The jab at Tom Friedman is fair. I've seen the trailing Paul Romer quote at least three times within the past week, though. There certainly is truth to it. Reinforcing "idea infrastructure" like internet connectivity seems crucial.
Here's to affordable housing in talent-rich and diverse Manhattan and San Francisco...
Crossroads between Pacific Northwest (liberal mindset, educated people) and California (entertainment, ambition). This is why it has been so successful.
As the tech Midwest (Chicago, Minneapolis, Toronto) heats up, I'd imagine that Pittsburgh has similar potential, being also at a crossroad between that region and the Northeast.
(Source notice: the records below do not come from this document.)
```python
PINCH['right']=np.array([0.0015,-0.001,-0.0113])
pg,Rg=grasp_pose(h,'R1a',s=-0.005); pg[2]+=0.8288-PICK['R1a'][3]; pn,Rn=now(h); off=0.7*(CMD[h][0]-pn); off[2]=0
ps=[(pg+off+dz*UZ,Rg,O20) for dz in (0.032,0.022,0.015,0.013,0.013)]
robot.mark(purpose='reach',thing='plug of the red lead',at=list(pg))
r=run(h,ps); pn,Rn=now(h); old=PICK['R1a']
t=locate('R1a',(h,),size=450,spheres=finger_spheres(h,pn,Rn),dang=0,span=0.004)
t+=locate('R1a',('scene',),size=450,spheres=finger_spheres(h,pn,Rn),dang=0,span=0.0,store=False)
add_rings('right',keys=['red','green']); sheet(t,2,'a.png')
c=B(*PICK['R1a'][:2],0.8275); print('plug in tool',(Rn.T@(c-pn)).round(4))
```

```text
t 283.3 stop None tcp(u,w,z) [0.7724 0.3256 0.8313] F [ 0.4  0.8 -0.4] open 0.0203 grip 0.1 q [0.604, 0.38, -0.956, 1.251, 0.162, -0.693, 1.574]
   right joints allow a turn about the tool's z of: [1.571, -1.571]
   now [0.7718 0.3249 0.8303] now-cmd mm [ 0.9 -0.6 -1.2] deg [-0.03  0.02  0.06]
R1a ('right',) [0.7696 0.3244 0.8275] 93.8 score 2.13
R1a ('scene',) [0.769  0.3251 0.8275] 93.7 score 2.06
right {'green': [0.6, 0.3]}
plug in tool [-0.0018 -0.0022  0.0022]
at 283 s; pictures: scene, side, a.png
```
Interestingly, he mentions Pittsburgh twice as a rare success story among U.S. post-industrial cities. (And by "interesting," I mean in the sense of "I happen to live here, and thus have more than a passing interest in the topic.")
I grew up in Harrisburg. Unlike Pittsburgh, there aren't any four-year colleges there, so most of the ambitious people left and, and after college, ended up in New York, Philly, DC, Toronto, etc.
Western and central PA have a reputation nationwide for producing a disproportionate number of hard-working, successful people... who don't move back. There's definitely somewhat of a "Pennsylvania diaspora" (as well as one for Minnesotans) community in New York.
I think Pittsburgh has a lot of potential to reverse that trend, seeing as it has two major universities and has come a long way in terms of being a good place to live.
'There's definitely somewhat of a "Pennsylvania diaspora"'
Around here we call it "Steeler Nation." :)
As for "good place to live," I was just talking to someone about the number of cultural institutions that Pittsburgh has. Being the home of robber barons like Carnegie, Mellon, and Frick, there were a lot of institutions and endowments left behind to assuage their consciences for treating so many steel workers so brutally to build their fortunes. Having kids, I'm especially aware of the excellent Carnegie libraries, Children's Museum, Science Center, and Phipps Conservatory. Not to mention the fore-mentioned universities, and all of the hospitals (UPMC is the region's single largest employer). One of the ironies for the city is that having non-profits as the largest employers means that a large portion of the city's economic activity is off-limits for local taxes.
> One of the ironies for the city is that having non-profits as the largest employers means that a large portion of the city's economic activity is off-limits for local taxes.
"Non-profit" only affects income taxes. You can still tax their property, purchases, activities, and employees.
"What will this geography look like? It will likely be sparser in the Midwest and also, ultimately, in those parts of the Southeast that are dependent on manufacturing." Sounds like something the Republican party will fight against tooth-and-nail.
This is a perfect example of what makes history fascinating - its ability to make sense of the present and the future.
His conclusion, for those who can't get through it: housing is a dead end investment. It's a liability, not an asset in economic terms because it discourages mobility and doesn't have good (any?) returns. We should abolish policies that promote each man his own home, encourage renting, and come up with housing infrastructure solutions that are economically stimulating (in terms of mobilizing the workforce and bringing talent together).
The housing market seems ripe for technological innovation. Any ideas?